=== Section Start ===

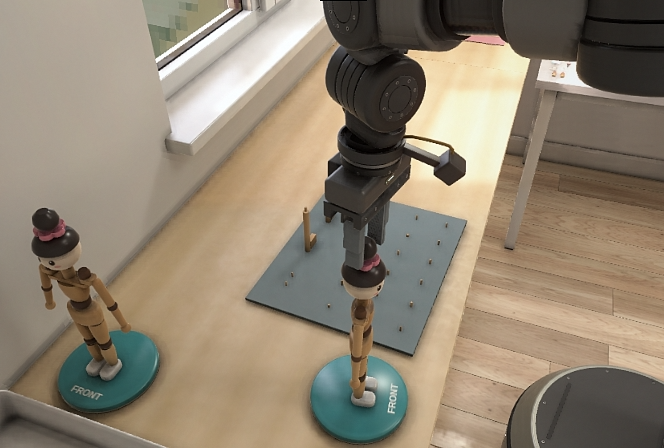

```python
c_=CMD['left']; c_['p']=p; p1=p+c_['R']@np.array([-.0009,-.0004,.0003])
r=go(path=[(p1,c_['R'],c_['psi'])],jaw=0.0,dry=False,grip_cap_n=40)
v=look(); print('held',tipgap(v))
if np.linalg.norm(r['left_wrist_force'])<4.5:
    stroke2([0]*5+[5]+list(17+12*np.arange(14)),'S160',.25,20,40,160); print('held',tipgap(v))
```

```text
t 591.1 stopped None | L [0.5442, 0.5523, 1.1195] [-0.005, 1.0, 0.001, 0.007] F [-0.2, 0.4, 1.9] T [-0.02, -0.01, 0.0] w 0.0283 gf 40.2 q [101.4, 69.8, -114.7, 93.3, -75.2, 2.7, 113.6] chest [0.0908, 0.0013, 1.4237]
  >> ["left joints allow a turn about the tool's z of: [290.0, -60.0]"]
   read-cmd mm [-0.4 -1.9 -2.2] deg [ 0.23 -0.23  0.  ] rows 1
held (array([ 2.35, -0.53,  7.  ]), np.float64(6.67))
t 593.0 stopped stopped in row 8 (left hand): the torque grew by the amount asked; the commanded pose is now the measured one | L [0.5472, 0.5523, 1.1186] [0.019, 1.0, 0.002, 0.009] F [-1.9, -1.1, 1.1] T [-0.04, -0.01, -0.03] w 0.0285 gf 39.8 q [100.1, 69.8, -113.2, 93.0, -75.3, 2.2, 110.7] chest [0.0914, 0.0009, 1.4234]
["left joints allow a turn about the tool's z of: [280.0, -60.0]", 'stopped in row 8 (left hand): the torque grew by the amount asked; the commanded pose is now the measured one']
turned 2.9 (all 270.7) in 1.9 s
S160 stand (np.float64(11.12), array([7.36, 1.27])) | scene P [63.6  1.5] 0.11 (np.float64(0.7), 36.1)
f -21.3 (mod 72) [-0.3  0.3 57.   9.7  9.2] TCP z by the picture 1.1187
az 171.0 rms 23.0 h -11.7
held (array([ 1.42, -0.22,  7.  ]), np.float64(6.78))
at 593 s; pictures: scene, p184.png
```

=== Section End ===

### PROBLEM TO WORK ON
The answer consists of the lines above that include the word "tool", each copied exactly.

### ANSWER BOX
  >> ["left joints allow a turn about the tool's z of: [290.0, -60.0]"]
["left joints allow a turn about the tool's z of: [280.0, -60.0]", 'stopped in row 8 (left hand): the torque grew by the amount asked; the commanded pose is now the measured one']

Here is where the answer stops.